People and Community Research

Are demographics getting in the way of pain management?

Editor’s note: The following opinion piece was submitted as part of the inaugural “Op-ed Challenge” hosted by the University of Miami Graduate School. Open to all graduate students, entries were judged by media professionals.

Imagine that you are in pain. 

Maybe you stepped off a ladder and hurt your shoulder. The pain isn't intense enough for you to go to the doctor immediately, so you wait. Before you know it, the pain won't let you sleep, and you can't carry your groceries. You finally run to the doctor expecting they'll diagnose the underlying cause of your pain and relieve your symptoms. If you tell your doctor that your pain intensity is a 9 out of 10, you trust that the painkillers that they will prescribe you will be 9 out of 10 strong, right?  

Surprisingly, that's not always the case for patients in the U.S. 

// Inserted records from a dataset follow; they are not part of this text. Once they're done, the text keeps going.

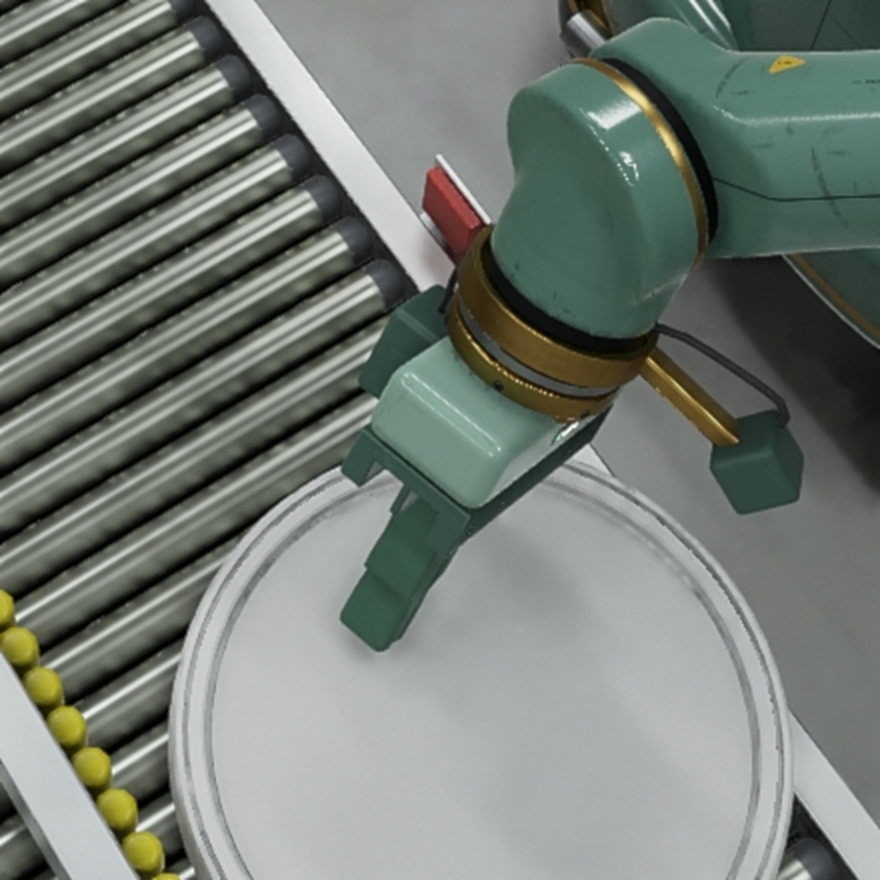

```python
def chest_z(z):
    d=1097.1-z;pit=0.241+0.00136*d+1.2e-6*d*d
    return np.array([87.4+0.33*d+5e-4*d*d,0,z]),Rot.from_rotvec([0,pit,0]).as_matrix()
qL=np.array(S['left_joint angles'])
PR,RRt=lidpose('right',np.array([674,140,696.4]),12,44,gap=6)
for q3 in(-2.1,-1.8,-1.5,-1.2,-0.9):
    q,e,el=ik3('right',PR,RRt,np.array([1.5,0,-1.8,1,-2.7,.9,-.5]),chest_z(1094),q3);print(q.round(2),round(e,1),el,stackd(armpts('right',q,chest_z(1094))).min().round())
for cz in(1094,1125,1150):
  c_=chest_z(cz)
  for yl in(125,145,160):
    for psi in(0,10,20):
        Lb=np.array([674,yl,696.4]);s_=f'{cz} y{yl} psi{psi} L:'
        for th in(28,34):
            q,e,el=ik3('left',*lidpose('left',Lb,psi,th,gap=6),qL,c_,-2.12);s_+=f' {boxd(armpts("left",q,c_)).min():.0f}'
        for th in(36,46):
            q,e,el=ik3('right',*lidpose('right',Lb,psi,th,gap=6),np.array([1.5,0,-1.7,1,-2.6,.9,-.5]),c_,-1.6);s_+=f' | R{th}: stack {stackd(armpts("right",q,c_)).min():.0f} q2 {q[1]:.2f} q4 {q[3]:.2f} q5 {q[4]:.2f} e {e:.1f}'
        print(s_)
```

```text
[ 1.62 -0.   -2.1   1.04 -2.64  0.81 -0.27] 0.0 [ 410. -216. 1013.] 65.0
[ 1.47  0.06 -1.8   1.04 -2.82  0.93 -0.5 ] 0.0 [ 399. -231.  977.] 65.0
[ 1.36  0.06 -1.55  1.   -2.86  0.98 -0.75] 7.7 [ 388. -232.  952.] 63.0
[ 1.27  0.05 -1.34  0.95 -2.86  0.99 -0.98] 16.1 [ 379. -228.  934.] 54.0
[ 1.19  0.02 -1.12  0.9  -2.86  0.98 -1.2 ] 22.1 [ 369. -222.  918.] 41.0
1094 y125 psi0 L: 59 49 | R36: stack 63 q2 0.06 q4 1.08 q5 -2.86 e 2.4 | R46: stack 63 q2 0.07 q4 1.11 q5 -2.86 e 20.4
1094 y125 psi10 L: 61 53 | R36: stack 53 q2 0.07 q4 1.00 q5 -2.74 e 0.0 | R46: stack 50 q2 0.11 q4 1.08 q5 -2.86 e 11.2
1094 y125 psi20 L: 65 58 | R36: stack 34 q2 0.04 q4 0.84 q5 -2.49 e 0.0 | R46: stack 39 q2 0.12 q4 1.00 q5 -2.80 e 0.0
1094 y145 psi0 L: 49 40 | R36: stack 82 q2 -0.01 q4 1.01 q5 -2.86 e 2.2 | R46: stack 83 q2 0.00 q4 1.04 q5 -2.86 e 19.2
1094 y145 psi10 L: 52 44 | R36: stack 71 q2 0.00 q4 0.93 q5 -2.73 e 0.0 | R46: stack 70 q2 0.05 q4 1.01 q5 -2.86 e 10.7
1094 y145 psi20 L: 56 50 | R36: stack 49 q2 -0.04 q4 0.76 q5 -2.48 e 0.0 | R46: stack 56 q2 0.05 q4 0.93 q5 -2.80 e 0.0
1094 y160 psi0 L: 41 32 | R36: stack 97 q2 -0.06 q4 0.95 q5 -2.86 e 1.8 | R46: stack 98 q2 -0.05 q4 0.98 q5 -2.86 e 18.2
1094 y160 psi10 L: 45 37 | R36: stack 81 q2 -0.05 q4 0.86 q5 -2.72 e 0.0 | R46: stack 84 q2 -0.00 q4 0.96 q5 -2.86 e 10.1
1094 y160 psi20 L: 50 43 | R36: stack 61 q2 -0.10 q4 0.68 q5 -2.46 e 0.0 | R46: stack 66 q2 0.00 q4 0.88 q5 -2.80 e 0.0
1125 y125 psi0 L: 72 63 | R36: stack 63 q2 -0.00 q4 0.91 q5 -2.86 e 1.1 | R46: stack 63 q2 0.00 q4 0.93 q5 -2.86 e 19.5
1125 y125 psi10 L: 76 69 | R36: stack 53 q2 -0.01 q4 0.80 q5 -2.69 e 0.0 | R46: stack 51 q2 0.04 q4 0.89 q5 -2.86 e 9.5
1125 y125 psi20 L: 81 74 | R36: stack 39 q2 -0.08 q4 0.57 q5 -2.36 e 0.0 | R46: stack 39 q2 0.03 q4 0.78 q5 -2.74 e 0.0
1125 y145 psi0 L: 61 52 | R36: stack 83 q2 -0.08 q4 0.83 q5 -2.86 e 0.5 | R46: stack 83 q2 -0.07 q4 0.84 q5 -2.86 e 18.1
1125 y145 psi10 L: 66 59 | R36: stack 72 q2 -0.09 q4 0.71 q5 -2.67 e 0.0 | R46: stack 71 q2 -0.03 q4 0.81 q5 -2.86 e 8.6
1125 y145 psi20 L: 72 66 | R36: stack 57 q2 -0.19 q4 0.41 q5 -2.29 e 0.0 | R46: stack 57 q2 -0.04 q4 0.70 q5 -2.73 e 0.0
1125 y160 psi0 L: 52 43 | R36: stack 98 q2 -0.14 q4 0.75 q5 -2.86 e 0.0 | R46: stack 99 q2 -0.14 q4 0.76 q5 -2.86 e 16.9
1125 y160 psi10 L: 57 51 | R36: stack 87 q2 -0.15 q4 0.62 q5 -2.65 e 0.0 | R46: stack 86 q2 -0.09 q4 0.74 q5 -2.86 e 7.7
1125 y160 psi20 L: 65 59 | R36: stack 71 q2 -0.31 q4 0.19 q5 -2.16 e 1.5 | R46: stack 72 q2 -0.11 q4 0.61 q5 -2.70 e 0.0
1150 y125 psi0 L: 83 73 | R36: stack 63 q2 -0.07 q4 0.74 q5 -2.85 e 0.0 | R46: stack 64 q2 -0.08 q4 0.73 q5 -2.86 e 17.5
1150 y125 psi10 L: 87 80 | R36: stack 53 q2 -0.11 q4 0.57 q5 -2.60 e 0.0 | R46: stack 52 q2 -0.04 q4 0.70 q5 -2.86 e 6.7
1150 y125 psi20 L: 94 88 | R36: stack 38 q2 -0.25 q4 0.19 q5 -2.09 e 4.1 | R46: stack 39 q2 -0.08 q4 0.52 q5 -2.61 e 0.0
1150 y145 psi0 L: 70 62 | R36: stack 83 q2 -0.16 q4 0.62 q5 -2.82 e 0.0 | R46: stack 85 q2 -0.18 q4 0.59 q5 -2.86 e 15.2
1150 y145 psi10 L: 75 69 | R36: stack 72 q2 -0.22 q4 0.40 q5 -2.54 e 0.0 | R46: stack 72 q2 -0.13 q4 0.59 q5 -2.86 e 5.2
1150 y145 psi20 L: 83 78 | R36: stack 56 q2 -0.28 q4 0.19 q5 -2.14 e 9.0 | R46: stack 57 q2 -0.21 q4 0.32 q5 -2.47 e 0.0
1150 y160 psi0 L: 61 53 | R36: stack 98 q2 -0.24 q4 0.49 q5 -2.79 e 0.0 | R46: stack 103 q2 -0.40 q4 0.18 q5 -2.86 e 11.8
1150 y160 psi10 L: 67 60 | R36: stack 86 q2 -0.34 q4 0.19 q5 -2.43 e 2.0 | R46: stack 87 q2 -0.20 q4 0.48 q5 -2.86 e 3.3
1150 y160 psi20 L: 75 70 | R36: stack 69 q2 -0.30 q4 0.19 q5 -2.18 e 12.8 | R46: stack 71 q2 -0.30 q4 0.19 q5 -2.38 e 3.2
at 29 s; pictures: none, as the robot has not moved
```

Clinicians tend to prescribe fewer analgesics than needed to minorities and women and too many opioids and other pain medications to White non-Hispanic men. This practice has fueled the opioid epidemic and increased struggles with pain management for minorities and women. But why does this problem still exist? The main issue is that we don't completely understand the underlying causes of unequal prescriptions. 

Here are a few of the possible explanations that researchers have found so far: 

First, clinicians tend to misevaluate the pain of their patients. Clinicians hold stereotypes about the pain of different racial populations. They generally believe that White populations tend to experience higher amounts of pain than Black populations. However, the exact opposite is true: Black individuals have a lower pain threshold than White individuals. Similarly, clinicians tend to underestimate women's pain compared to men's for reasons unknown so far. 

Second, doctors might experience less shared pain with patients who don't belong to the same demographic group. Since most doctors in the U.S. identify as White, it can be inferred that most doctors can't empathize as easily with their non-White patients, so they tend to under-assess their pain. 

Third, patients are also affected by the race of their doctor and might not adequately communicate their pain. Research has shown that patients tend to trust their doctors more and are more satisfied with their treatment when the doctors belong to their racial group. Hispanic individuals tend to use stoicism as a coping mechanism, which can mislead clinicians to assess their pain as less intense. 

So, what can we do as patients to ensure that we will receive appropriate pain treatment? Here are a few simple steps:

  1. Know your goals before you arrive at the doctor's office. For example, do you need help with pain management, understanding the reasons underlying your pain, or both?
  2. If you can choose your medical provider, select a physician from the same racial/ethnic background as you.
  3. Try over-the-counter medication of different dosages to explore how it will affect your pain; take detailed notes about it.
  4. Communicate your goals for your visit clearly and explain which medication has worked and which hasn’t. Ask for a higher dosage than the highest ineffective dosage that you have taken.
  5. If you feel uncomfortable showing your pain with facial expressions, make a list of all the ways that the pain has interfered with your everyday life. For example, you can’t lift your bag or can’t lie on your side. Provide that information to your doctor even if you're not asked about it.
  6. If you get prescribed opioids, ask your doctor if there is a non-opioid medication that you can try first.
  7. If you are unsure that you can communicate all that information clearly, bring a partner to the appointment to assist you.  

Of course, one could argue that individual actions of patients can be proven ineffective on the treatment habits of clinicians or that encouraging patients to find treatment only by clinicians of their own race could perpetuate doctors' lack of empathy for different demographic groups. Both points are valid. These disparities will not disappear overnight and can only be extinguished by systemic changes in training and policy. 

Analgesic prescribing disparities are prevalent in the U.S., and further research is required to decipher the reasons behind them and battle them effectively. More work needs to be on clinicians' decision-making and finding ways to improve the education of future generations of physicians. 

The above suggestions can serve as a first step for us to take control of our treatment and spare ourselves from that needless shoulder pain.